Court Opinion

ID: 9491338
Source: CourtListenerOpinion
Date Created: 2023-08-05 14:11:23.930527+00
Date Added: 2024-06-11T17:54:40.712480
License: Public Domain

EASTERBROOK, Circuit Judge,
concurring.
Rule 52(b) says that “[pjlain errors or defects affecting substantial rights may be noticed although they were not brought to the *747attention of the court.” “May be”, not “must be”. A court has discretion to affirm even when a plain error has been committed. Reversal on account of a plain error is appropriate only if a second trial is apt to come out differently. It seems to me unlikely that Thomas can benefit from a remand, for if the prosecution replaces the conspiracy charge with a substantive charge he will have no viable defense.

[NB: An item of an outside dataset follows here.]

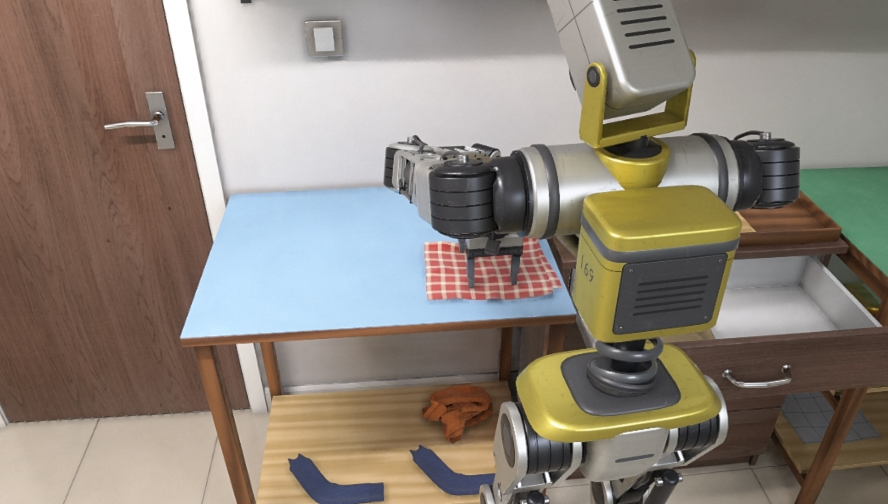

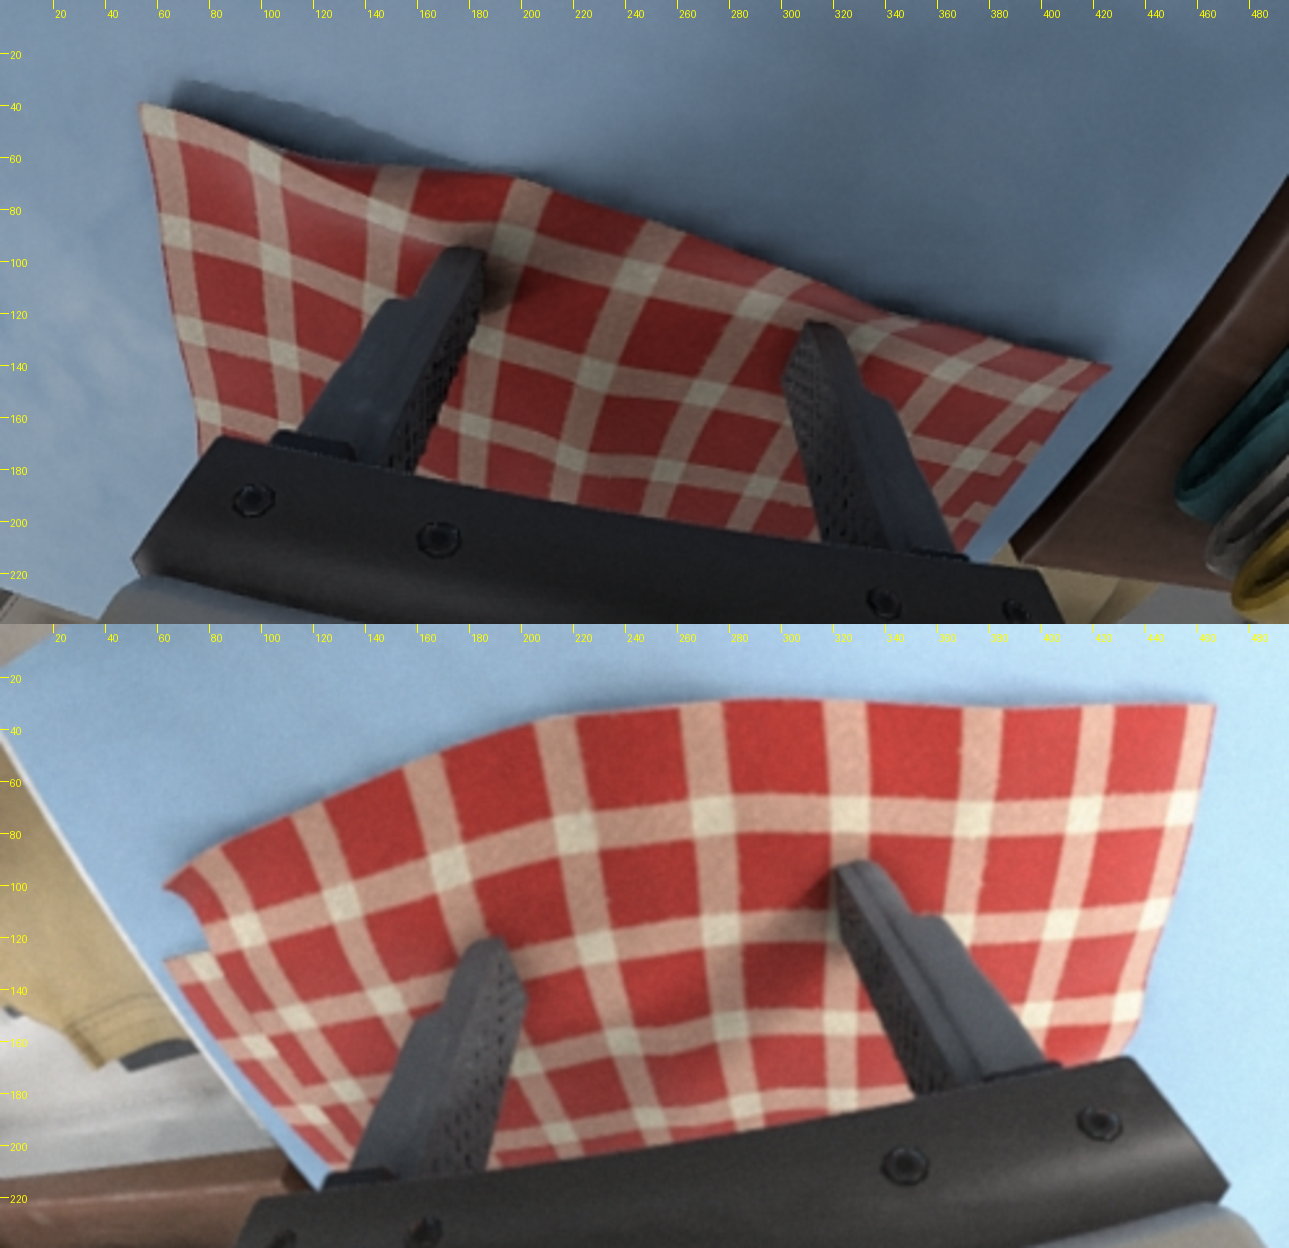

If in order to convict Thomas of conspiracy the jury necessarily found all of the elements of the substantive offense, we could relabel the offense of conviction ourselves. Rutledge v. United States, 517 U.S. 292, 306, 116 S.Ct. 1241, 134 L.Ed.2d 419 (1996). Distribution of cocaine is not technically a lesser included offense of conspiracy to distribute cocaine, because it is possible to conspire in violation of 21 U.S.C. § 846 without committing any overt act, let alone selling drugs. United States v. Shabani, 513 U.S. 10, 115 S.Ct. 382, 130 L.Ed.2d 225 (1994). But in this ease the prosecution’s theory was that agreement could be inferred from multiple sales of crack cocaine. To convict Thomas in light of the evidence it heard and instructions it received, the jury must have found beyond a reasonable doubt that Thomas distributed cocaine to Jones. At oral argument a judge asked Thomas’s lawyer what the point of a second trial would be. He replied that perhaps witnesses would die between now and then, making the prosecution’s task harder. Even if they did, the result would not change given the tape recordings — and anyway it is not the function of the plain-error doctrine to give the defendant lucky breaks. The jury instructions were faulty, but the outcome of the trial was a just response to Thomas’s activities.
This is not to say that a court of appeals could convict Thomas of distributing cocaine. He has not been charged with or tried on that offense, and he is entitled to the benefit of both indictment and trial no matter how obvious his guilt. Summary judgment does not exist in criminal cases. See United States v. Ladish Malting Co., 135 F.3d 484, 490-91 (7th Cir.1998). But when deciding whether the proceedings during trial were so flawed that a court should relieve a defendant of his forfeiture, judges ought to consider what is apt to happen next. If impeccable process will lead to another guilty verdict and the same sentence, why not say that no injustice has been done and let the first verdict stand?
Perhaps there is an answer to this line of reasoning, but Thomas has not given it. And the reason for this omission is that the United States Attorney did not advance an argument along the lines I have sketched — or indeed any argument bearing on the exercise of our discretion under Rule 52(b). Forfeitures by the prosecutor are at least as conclusive as forfeitures by the defense, because there is no plain-error escape hatch for pros-ecutorial oversights. The possibility of considering the likely outcome of a new trial on a different charge as an element in the exercise of discretion under Rule 52(b) is sufficiently novel that it should not be pursued without giving the accused an opportunity to reply. So I join both the judgment and the opinion of the court.